About a week later I got on a plane to Google NY to collaborate on this special project. Ironically, the person sitting next to me also worked at Google. They didn’t care. Super antisocial. I thought, “I hate this company so much.”
Showed up to Google NY and joined the other people. It was truly an all-star design team. I was the schlubiest person there.
The engineers helping with the project worked on Drive. During our first meeting we all shared the homework we had done. Mine was on Dropbox. I didn’t like Drive. They asked me to use Drive.
Getting my work into Drive was a shitshow. I felt bad that it failed as they watched. I felt bad that I’d just interviewed with the company that Drive was a carbon copy of.
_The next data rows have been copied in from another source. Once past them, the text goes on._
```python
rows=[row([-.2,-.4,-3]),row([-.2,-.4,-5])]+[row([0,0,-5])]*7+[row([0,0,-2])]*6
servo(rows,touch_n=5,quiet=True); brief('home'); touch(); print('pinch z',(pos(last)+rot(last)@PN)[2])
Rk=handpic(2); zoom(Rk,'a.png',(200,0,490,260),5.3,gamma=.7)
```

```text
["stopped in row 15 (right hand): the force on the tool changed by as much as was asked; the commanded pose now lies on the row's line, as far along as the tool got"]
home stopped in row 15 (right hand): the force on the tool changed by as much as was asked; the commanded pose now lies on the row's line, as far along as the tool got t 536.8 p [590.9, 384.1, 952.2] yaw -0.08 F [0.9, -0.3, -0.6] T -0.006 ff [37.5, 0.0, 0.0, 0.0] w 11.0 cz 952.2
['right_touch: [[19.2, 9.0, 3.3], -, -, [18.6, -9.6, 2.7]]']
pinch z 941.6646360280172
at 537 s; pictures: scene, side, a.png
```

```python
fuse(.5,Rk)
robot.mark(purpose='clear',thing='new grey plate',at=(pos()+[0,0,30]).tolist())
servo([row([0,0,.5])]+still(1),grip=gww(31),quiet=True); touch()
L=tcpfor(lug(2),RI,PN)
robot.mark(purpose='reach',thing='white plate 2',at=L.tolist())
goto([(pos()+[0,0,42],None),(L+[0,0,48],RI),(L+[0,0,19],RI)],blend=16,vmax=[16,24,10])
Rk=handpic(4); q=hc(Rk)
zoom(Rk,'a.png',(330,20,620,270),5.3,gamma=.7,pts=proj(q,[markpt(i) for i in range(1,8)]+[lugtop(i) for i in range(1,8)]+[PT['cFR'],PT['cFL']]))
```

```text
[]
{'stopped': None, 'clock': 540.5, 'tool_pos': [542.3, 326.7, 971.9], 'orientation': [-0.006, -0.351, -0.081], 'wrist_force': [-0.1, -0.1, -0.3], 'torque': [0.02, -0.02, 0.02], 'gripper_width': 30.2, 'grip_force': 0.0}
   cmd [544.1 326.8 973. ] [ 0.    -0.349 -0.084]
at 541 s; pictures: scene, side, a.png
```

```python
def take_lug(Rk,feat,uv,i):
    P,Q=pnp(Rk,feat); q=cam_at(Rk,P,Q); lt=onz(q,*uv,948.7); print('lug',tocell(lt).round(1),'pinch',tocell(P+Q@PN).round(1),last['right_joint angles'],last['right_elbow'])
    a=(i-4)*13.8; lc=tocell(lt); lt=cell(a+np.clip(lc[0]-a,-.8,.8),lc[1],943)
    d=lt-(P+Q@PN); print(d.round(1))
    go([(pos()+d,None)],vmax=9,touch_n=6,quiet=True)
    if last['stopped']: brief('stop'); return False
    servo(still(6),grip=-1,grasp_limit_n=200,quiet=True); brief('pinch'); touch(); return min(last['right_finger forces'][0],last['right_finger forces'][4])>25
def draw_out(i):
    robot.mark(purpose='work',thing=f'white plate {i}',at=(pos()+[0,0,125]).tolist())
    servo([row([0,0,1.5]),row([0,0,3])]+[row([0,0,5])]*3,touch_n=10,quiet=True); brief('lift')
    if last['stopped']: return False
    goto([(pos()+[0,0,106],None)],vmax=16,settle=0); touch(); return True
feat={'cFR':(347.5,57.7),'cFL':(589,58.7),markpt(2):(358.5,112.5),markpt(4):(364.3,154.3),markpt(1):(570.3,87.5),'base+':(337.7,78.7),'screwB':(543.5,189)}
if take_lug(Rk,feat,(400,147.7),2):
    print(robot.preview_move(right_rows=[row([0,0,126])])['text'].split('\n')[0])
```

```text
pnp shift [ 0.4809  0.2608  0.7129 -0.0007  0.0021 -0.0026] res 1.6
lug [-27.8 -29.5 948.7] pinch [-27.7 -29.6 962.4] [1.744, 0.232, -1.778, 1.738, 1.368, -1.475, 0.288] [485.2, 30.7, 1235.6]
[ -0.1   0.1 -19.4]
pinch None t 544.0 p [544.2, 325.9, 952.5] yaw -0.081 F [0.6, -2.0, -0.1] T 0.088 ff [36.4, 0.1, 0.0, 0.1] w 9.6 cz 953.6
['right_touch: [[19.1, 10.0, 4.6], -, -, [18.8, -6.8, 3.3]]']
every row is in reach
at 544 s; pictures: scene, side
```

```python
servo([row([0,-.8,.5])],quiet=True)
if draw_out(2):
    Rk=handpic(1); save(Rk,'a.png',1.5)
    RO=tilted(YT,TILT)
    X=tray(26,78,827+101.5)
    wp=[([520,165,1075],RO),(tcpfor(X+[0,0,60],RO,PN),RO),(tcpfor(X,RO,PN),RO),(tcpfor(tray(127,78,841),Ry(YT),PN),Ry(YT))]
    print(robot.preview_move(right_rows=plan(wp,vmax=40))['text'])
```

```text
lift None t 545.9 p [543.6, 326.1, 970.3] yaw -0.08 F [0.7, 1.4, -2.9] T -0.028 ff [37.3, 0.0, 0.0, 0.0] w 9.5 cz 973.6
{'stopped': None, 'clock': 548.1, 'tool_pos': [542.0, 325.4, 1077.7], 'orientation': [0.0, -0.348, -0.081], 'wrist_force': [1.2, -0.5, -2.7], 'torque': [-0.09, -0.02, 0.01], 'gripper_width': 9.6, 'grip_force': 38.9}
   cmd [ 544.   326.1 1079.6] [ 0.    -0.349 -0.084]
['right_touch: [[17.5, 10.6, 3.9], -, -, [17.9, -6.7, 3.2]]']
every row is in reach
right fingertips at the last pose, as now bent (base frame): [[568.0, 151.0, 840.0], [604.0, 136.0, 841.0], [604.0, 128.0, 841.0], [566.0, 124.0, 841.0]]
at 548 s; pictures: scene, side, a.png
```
Half way through the meeting I got a call. It was the Dropbox recruiter. He said everyone loved me and I got the job. Ughh, what a relief. I negotiated hard. I got what I felt I was worth. They gave me a signing bonus worth almost as much as the 4-year equity grant from Google.
Aside: Dropbox was the one of the best jobs I’ve ever had. They treated me with so much love and respect. I did a massive amount of work for them. Was leading teams. Hired a ton. Was there for years.
Aside: I was on the Forbes 30 under 30 list while at Dropbox. Someone there added me to the list and advocated for me. Superfluous, but it felt amazing.
I got back to the Google Mountain View office after working with the guys in NY. I sent a resignation email to Greg. He forwarded it to HR within seconds.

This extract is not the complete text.